Ряд событий, связанных с этими изменениями, произошёл, как было указано ранее, ещё в 1990-х гг., однако именно 2000-е гг. стали периодом наивысшего подъёма неформальной институционализации. Произошедшие изменения связаны как с новыми ограничениями, накладываемыми на представителей политической элиты (и – соответственно - желанием их преодолеть), так и с новыми возможностями, связанными с общей ситуацией укрепления и централизации власти.

Ряд возникающих ограничений сопряжён с изменением конфигурации политического поля. Электоральная конкуренция (в формате борьбы элиты и контр-элиты, то есть власти и оппозиции, описанной Й. Шумпетером[14] в качестве основы всего политического процесса) заменяется конкуренцией внутренней, проходящей внутри политической элиты.

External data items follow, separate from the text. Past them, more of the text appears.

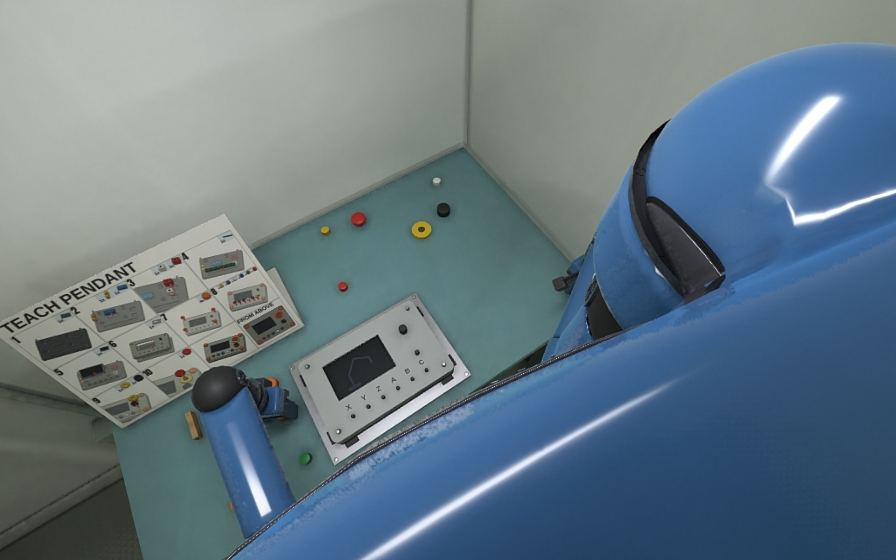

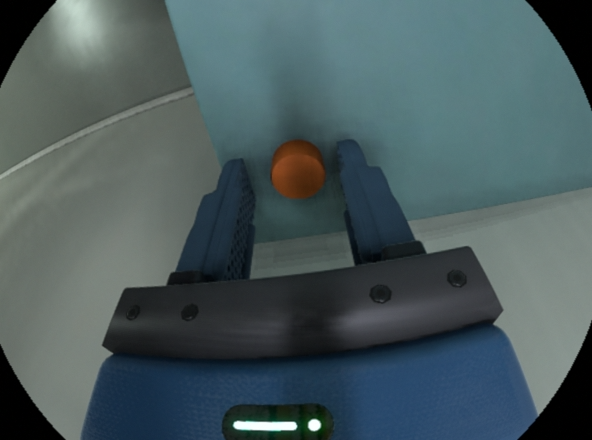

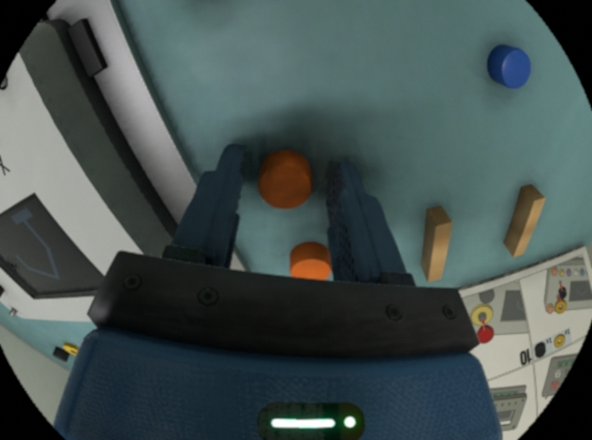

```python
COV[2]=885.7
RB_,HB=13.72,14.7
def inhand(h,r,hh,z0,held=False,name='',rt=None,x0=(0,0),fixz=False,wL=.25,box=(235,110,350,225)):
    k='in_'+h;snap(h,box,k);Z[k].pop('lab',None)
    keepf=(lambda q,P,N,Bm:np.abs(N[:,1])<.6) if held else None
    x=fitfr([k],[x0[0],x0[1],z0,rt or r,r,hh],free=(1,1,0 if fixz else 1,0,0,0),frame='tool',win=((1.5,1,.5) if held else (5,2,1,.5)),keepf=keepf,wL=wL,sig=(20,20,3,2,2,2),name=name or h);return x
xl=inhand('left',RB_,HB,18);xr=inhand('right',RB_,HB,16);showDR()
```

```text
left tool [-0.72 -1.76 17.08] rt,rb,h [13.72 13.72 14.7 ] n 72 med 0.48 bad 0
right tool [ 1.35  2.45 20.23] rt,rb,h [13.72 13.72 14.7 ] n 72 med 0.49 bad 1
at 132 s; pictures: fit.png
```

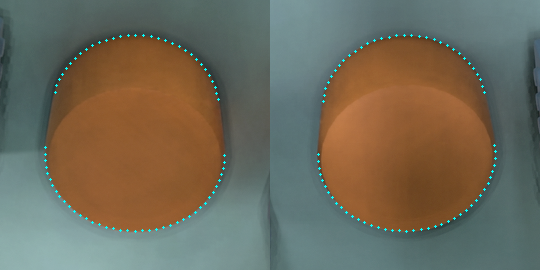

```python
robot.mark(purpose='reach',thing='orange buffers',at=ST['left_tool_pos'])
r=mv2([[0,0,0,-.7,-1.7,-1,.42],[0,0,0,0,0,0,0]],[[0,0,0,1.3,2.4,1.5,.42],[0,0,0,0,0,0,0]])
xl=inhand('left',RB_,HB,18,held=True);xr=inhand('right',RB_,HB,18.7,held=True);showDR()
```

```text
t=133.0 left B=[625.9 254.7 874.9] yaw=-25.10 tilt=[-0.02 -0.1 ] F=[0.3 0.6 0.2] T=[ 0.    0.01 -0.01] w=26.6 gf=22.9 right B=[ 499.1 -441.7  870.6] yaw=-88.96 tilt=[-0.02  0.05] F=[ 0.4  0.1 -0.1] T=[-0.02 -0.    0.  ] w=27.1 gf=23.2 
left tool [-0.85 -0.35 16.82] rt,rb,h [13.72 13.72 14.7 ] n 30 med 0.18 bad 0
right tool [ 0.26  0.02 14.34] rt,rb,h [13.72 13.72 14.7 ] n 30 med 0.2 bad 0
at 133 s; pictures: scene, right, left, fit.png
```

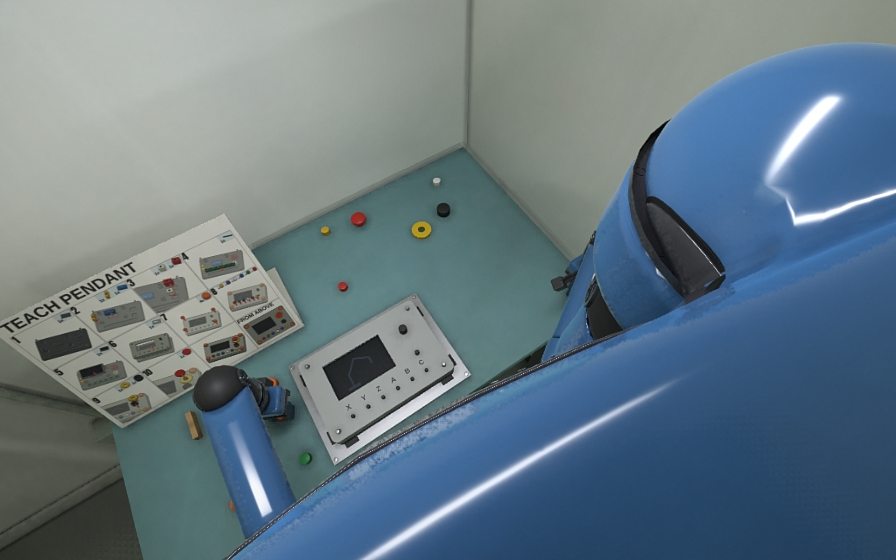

Новые возможности по реализации политической воли политико-административного класса связаны с наличием у него широкого спектра ресурсов, среди которых политический, административный, законодательный, финансовый, медийный, каждый из которых увеличивает вес остальных и способствует росту способности политической элиты трансформировать властные институты в соответствии с собственными представлениями об их конфигурации. «Кастовая» закрытость политического класса тем не менее не является препятствием к экспансии влияния в другие сферы, преимущественно экономическую. Это происходит через введение в советы дикторов крупнейших компаний малоизвестных широкому кругу представителей административной элиты или через формирование особых институтов собственности – государственных корпораций.

Эти ресурсы делают возможным не просто трансформацию властных институтов, но и формирование общего стиля общения и принятия решения, характерного для силовых ведомств и спецслужб. Эта особенность констатируется и при учёте существования дискуссии относительно масштаба проникновения «силовиков» во властные структуры, одна из позиций в которой представлена исследованиями О. Крыштановской[15], высказывающей тезис о значительности этого проникновения, а вторая – Д. и Ш. Ривера[16], корректирующими эту мысль в сторону снижения общего масштаба, но признания первостепенной важности тех властных институтов, в которых доля «силовиков» увеличилась весьма значительно.

Политико-административная элита, монополизировавшая весь политический процесс и ограничившая политическую конкуренцию границами самой себя, столкнулась с рядом задач, важнейшими из которых являются приобретение и сохранение властного ресурса, формирование удобной и «интуитивно понятной» среды взаимодействия и принятия решений, конвертация власти в собственность и легитимация этой собственности в России и за рубежом.

Применение имеющихся у политико-административной элиты ресурсов, позволяющих реализовать успешное изменение институтов приводит к наращиванию ресурсов, утверждая элиту в качестве доминантного игрока на политическом поле, обладающего способностью менять в терминах Д. Норта[17] правила игры во время самой игры, т.е. возможностью преодолевать ограничения, накладываемые на неё формальными институтами[18], так «"победитель" этапа попытается, вероятно, закрепить правила, позволившие ему выиграть, чтобы продолжать выигрывать»[19].